The overarching theme is how the human mind influences the structure of language. Like most linguists, Pinker largely dismisses the notion that the influence goes the other way. That notion is the basis of the controversial Sapir-Whorf hypothesis, which predicts, for example, that if you grew up speaking a language like Hopi, which lacks verb tenses, you would end up with a different perception of time than if you grew up speaking a language like English.

Pinker discusses some of the alleged evidence for this hypothesis before disposing of it. For example, one Mayan language has no words for left and right. The speakers orient themselves using the mountain slope where they live, with the words "upslope" and "downslope" corresponding roughly with south and north, respectively. Researchers found that the speakers have trouble distinguishing left from right but can locate north and south after having been spun around blindfolded while indoors!

Pinker spoils the picture by revealing that another Mayan people with the same aptitudes does have words for left and right. Apparently, since both groups spend most of their lives outdoors, they have a stronger sense of north and south than we do but little use for the concept of left and right. The absence of those words from the language of one group is an effect, not a cause, of the group's traits.

Distinguishing cause and effect is the subject of the book's most fascinating chapter, where Pinker explains how the whole concept of causality, so central to our common experience, is tantalizingly hard to define. We perceive the flow of time as consisting of nothing but causes and effects, and this intuition is deeply entrenched in language. But "the world is not a line of dominoes in which each event causes exactly one event.... The world is a tissue of causes and effects that criss and cross in tangled patterns" (p. 215). The challenge of identifying which causes are most relevant and guessing what would have happened if not for certain events--effectively imagining an alternate universe--underlies everything from scientific knowledge to moral responsibility.

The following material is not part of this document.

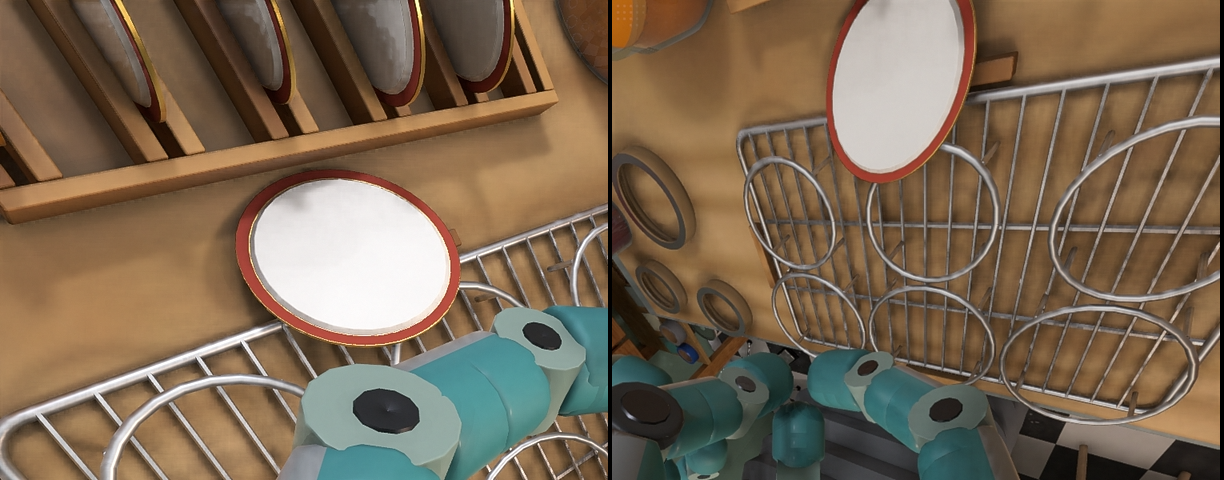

One of his examples is President Garfield's assassin, who argued that "The doctors killed him; I just shot him." The wound was potentially nonfatal, but the doctors were wildly incompetent even by the standards of their day. Did this get the assassin off the hook? The jury didn't think so, and they sent him to the gallows.

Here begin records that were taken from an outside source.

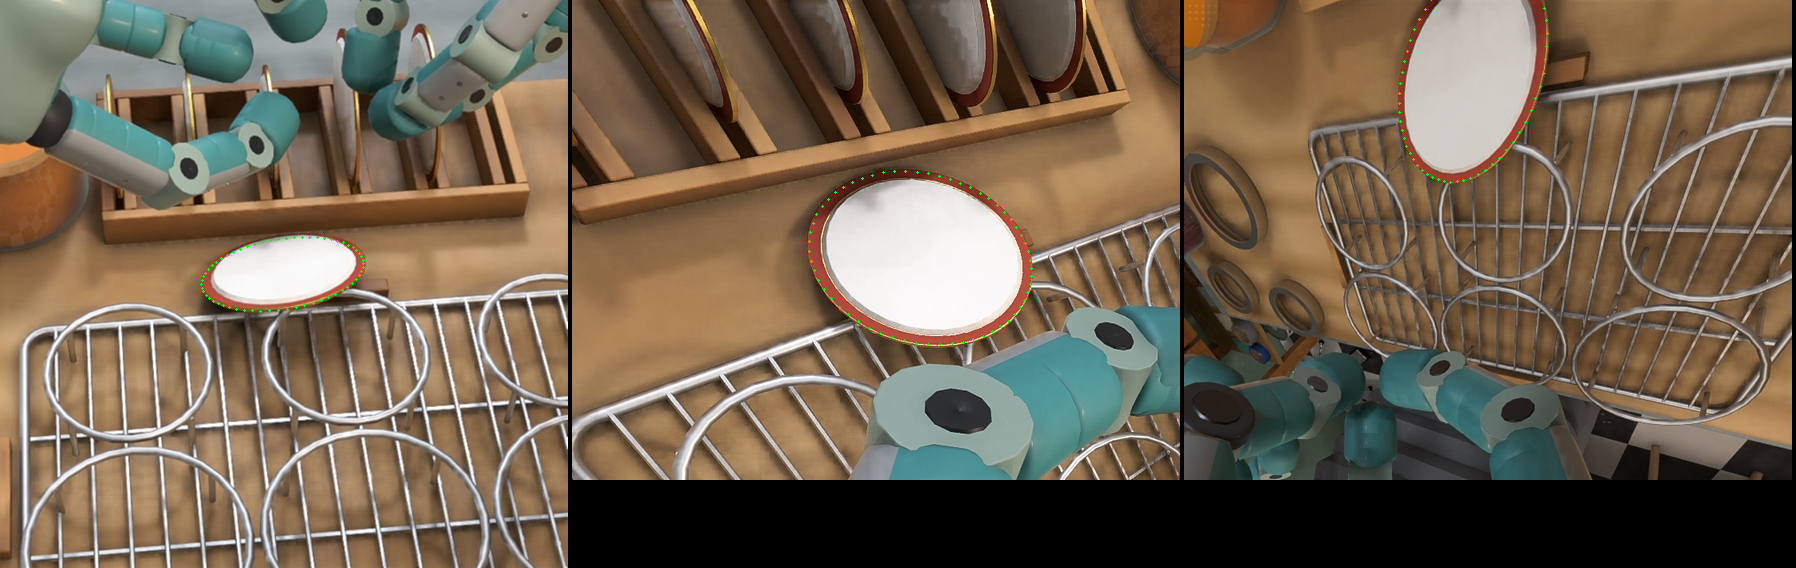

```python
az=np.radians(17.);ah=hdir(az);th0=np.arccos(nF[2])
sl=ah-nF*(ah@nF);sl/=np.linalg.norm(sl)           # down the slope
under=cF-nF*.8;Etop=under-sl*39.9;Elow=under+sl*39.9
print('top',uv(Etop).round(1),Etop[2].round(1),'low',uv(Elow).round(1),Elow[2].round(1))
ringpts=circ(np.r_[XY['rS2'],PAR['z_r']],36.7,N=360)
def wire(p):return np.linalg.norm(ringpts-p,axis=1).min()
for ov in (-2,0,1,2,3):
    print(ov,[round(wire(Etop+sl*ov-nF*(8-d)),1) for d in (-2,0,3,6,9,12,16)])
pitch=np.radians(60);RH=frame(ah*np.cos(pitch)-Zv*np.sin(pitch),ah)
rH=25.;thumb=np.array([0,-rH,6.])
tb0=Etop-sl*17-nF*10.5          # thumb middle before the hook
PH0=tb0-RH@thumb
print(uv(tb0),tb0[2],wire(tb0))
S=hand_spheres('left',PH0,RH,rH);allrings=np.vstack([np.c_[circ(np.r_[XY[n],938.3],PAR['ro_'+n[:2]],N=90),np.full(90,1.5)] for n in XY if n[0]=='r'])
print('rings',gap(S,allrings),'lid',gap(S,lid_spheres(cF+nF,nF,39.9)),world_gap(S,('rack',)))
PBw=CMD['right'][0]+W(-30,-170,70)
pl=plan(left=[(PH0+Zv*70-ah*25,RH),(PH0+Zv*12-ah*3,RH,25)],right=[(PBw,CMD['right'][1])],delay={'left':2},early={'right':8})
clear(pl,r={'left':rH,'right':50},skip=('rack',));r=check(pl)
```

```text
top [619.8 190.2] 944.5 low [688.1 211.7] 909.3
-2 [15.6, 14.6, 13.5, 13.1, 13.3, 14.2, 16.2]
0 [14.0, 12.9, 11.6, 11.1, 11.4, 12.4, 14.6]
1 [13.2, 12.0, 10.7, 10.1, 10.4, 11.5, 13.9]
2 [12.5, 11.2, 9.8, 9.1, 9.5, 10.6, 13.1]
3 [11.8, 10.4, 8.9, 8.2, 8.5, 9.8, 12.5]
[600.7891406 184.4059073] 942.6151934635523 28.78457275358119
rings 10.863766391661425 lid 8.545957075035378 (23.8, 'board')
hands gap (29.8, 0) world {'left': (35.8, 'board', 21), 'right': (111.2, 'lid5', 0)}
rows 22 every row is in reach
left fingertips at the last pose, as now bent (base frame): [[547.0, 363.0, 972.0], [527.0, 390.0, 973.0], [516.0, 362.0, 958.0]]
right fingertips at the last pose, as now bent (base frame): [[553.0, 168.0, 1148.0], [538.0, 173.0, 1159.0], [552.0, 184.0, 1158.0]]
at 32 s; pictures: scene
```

A more recent example came in the aftermath of 9/11. Insurance companies were pledged to reimburse for each destructive event. But was the destruction of the Twin Towers one event or two? This question held billions of dollars at stake.

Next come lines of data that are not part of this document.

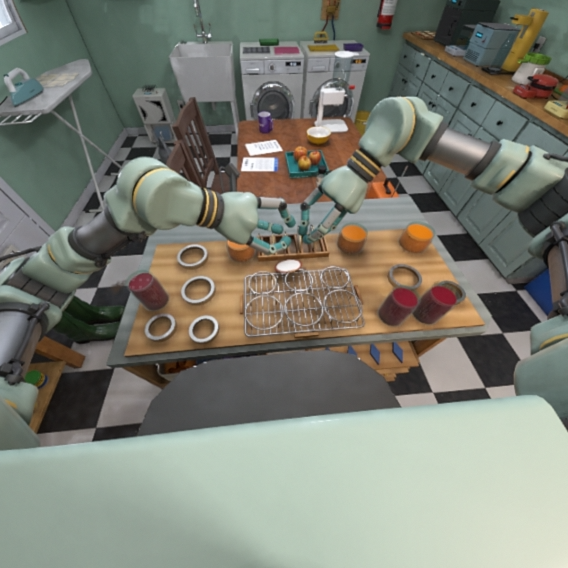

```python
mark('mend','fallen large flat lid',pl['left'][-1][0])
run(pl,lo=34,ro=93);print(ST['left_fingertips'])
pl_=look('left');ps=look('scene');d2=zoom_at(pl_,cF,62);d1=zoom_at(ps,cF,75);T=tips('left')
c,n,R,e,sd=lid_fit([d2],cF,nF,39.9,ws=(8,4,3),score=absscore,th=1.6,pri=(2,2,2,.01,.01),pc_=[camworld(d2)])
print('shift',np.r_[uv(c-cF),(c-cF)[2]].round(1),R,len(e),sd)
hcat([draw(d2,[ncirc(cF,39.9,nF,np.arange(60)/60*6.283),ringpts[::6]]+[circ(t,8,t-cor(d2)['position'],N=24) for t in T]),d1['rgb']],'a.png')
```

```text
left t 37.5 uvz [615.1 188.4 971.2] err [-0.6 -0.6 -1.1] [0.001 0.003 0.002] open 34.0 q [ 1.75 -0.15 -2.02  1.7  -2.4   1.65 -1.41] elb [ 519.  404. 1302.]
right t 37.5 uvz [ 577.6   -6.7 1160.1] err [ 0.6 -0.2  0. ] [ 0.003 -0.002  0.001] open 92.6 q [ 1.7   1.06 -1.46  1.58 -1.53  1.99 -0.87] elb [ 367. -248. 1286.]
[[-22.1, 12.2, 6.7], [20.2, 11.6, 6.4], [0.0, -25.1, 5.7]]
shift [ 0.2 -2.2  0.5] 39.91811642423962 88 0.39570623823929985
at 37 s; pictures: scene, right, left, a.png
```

Questions like these are almost unanswerable because the world, contrary to our perceptions, is a continuum without clear boundaries between things. This dichotomy can be seen in the two categories of nouns, count and mass. Count nouns are words like "book," which you can count: you can talk about one book, two books, etc. Mass nouns are words like "jello" which lack that property. You can't talk about one jello or two jellos; there's just jello.

Curiously, some mass nouns, like furniture, refer to material that should be countable. (We get around this problem by talking about "pieces of furniture.") And many nouns can perform both roles: "rock" is a mass noun in the sentence "The ground is made of rock" and a count noun in the sentence "I'm holding two rocks."

Speakers will occasionally transform a count noun into a mass noun by imagining that something discrete is made up of an amorphous substance. Pinker's example is the distasteful statement "After he backed up, there was cat all over the driveway." His point is that the count/mass distinction doesn't force us into any particular way of thinking, because we can escape that thinking by manipulating the language. But the distinction does reveal how we choose whether to view matter as a collection of objects or as a lump of "stuff."

I've only mentioned a fraction of what the book covers. With each topic, Pinker builds on the thesis that language reflects more than affects our minds, which can see past the constraints it imposes on us. Identifying these constraints helps us understand how we perceive the world and thus provides a way for us to transcend those perceptions.